There are a lot of knobs and switches in the WebSphere Portal and Application Server software stack that you can play with in the process of tuning the environment. We provide guidance and recommendations of what to pay attention to through our Performance and Tuning Guide, but the fact is that what actual values work best for you depends highly on what type of applications you run in Portal and the size and activity of your user population. The only way I know of to accurately arrive at the correct set of tuning values is to follow this basic testing methodology:
- Install and configure WebSphere Portal on a single system with some simple default content and perform the requisite tuning as perscribed by the Performance and Tuning guide.
- Take a baseline performance measurement of this simple site, making adjustments to the infrastructure and software tuning until desirable results are obtained. Also get an idea for how many users the baseline system can sustain before the system runs out of resources (more on this later).
- Start adding content and repeat the analysis. Adjust the tuning as necessary. At least now you know, based on the baseline, that as changes are made, if things go wrong, you have an idea of what change may have instigated it.
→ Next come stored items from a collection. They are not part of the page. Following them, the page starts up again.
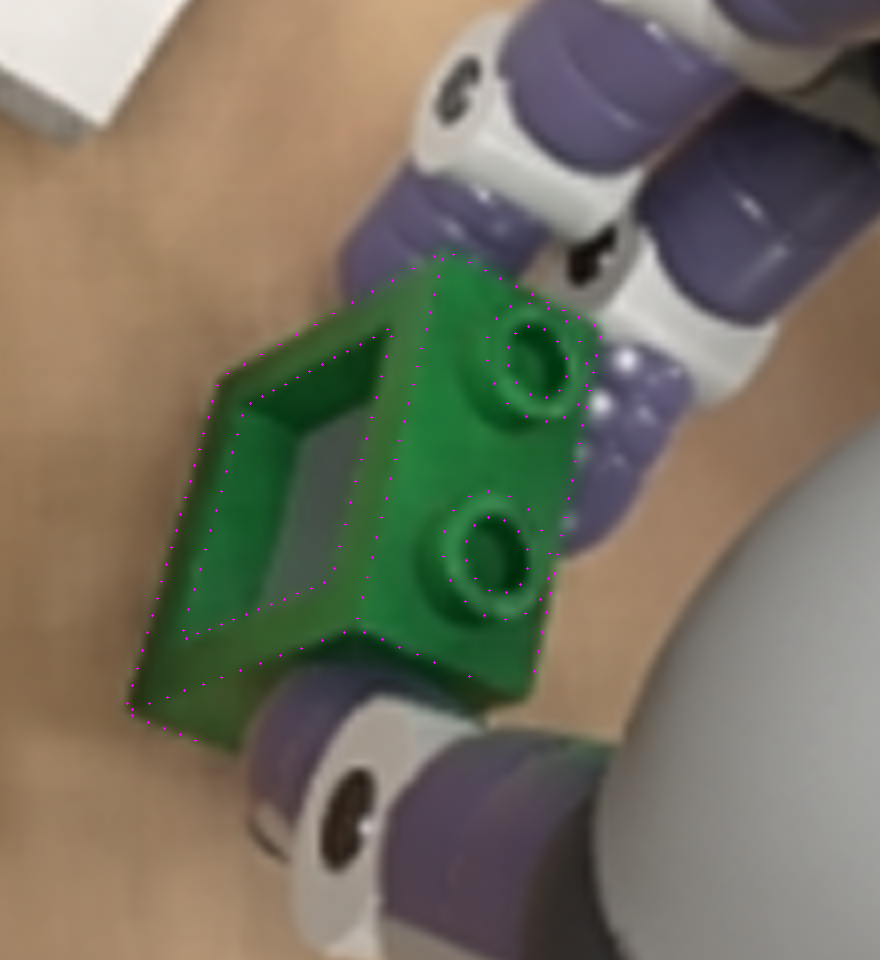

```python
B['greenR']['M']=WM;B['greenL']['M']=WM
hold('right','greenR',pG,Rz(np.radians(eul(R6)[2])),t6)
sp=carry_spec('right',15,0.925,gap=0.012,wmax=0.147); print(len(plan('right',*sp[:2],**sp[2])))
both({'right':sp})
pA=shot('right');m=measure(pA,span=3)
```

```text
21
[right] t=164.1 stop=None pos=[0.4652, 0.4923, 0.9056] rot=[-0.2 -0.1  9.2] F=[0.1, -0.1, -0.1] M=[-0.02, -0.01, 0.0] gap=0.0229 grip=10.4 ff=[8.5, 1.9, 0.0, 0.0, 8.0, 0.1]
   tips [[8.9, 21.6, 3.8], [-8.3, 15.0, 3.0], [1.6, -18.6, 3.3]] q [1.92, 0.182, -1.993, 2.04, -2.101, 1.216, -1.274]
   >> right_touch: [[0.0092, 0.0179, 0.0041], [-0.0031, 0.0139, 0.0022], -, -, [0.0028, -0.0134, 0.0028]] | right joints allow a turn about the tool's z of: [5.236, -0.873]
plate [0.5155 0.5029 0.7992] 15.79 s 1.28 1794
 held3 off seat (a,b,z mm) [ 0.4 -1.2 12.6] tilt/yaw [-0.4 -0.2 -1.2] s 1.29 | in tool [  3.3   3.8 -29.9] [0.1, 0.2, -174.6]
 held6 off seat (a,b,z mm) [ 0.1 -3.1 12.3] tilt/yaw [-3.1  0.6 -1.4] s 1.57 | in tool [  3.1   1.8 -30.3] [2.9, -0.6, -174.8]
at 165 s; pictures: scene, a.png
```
Performance and capacity testing is a long, highly iterative process. It is also resource intensive, as it requires dedicated systems for days on end, as well as enough people to manage the test environment, observe test results, and tune the system. Often times, this important process is the first thing cut from a deployment plan in jeapordy. In my experience, you either pay for this time up front, before you go live, or you pay for it after you go live. It must be done, and is a lot more expensive the later you do it.
But all this being said, what should your goal be? Obviously, you go into this process with certain metrics in mind. For instance, I want to be able to handle 400 concurrent users with no worse than a 5 second response time, and maybe that is only during login. That's fine, and simple to measure, but there will be days where, for some reason, you have a lot more than 400 concurrent users, or you have to take systems down and the remaining systems must take the load. It isn't enough to know if your environment can handle the typically load; you need to know if it can handle the atypical, or worst case, scenario as well. You may not know what the worst case scenario is up front. But what you do need to know is what the maximum capacity of your portal environment is, so as the usage approaches that number, you will know you are in trouble and need to add capacity.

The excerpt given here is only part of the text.